SET BLASTER=A220 I5 D1 H5 P330 E620 T6


Without asking Google, how many of you can tell me what any of the parameters in today’s blog title mean? If you’re at all familiar with it, you’ll be able to get at least three. I remembered five of them, myself. If you know all seven, you are a true old-school god.

These days you don’t need to know anything about the hardware in your machine, especially if the machine comes with Windows pre-installed. If you build it yourself, you may need to know the names of the pieces so you can find drivers, but you never need to know the interrupts and hardware addresses being used by the hardware. PnP no longer means Plug and Pray. Except in very very arcane situations, nobody ever needs to move a jumper.

If you gave today’s computer whiz kids all the parts to build a Pentium-166 and the all the right disks, how many of them would be able to get it put together, get DOS installed, and get it to play a network game of Doom II with sound?

So you won’t have to scour the Internet trying to figure out the inner workings of the BLASTER environment variable, here is an excerpt from the SoundBlaster AWE32 readme file:

   BLASTER environment variable

   The BLASTER environment variable specifies the base I/O address,
   interrupt number and DMA channel hardware configuration of the
   Sound Blaster AWE32.  The command for setting the BLASTER environment
   variable is as follows:


             SET BLASTER=A220 I5 D1 H5 P330 E620 T6

     Where:
         Axxx  Specifies the Sound Blaster AWE32 base I/O address.
               xxx can be 220, 240, 260, or 280.
         Ix    Specifies the interrupt request line.  x can be 2, 5,
               7, or 10.
         Dx    Specifies the Low DMA channel.  x can be 0, 1, or 3.
         Hx    Specifies the High DMA channel.  x can be 5, 6, or 7.
         Pxxx  Specifies the MPU-401 interface base I/O address.  xxx
               can be 300 or 330.
         Exxx  Specifies the Advanced WavEffects chip's base I/O
               address. xxx can be 620, 640, 660, or 680.
         Tx    Specifies the card type.  x must be 6.

4 responses to “SET BLASTER=A220 I5 D1 H5 P330 E620 T6”

  1. Geez, grampa, easy on the “uphill both ways” talk.
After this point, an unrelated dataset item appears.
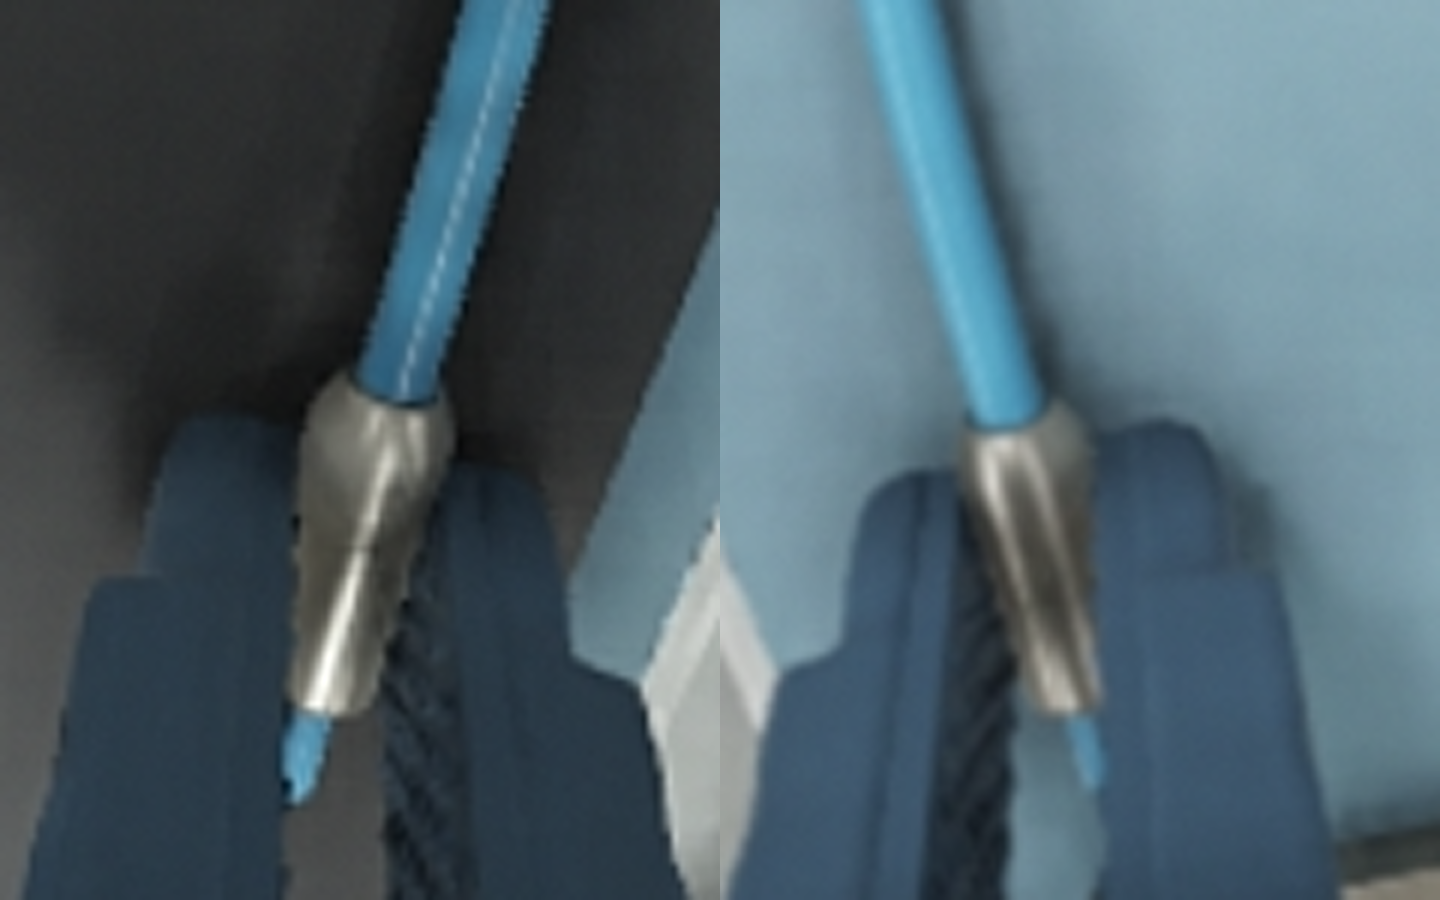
Oh, and wtf is ‘dos’ anyway, some kinda ancient PunkBuster program? Doom is that game based on the movie starring Teh Rox0rz, right?

  2. I think you’re a little older than the ‘whiz kids’ I was thinking about, Seth. 🙂 I’m talking about kids of 15 or 16 who’ve been toying with computers since they were very young. I’m going to create a separate post about “my” first computer.

    I didn’t know there was a movie! Thanks for the tip! That’s coming out really soon, too.

    It would be amusing if they came out with movies with these titles over the next few years:

    Doom II
    Final Doom
    Quake
    Quake II
    Quake 3 Team Arena

    At some point, they would have to do something like “Return to Castle Wolfenstein” as a prequel.

    As for the grampa stuff … I have a 13 year old daughter. I could be a grampa sometime in the next 5 years. I really hope I’m not, as it would be better for my kids to be “grown up” before they have kids.

  3. I got 4 of them and, if I may date myself, only the first three were required on the very first and original SoundBlaster card (which I still have somewhere in my basement).

    I would like to see a movie made about Descent.

    Remember that the SoundBlaster was not the best sound card available? What about my Gravis Ultrasound that I pimped out with 2MB of RAM! Now THAT was a sound card!

  4. I loved my GUSMAX. Because of the card’s design everything that supported it natively would run much faster because it wasn’t using the main processor to mix sounds.

    Now of course that’s the way they all do it.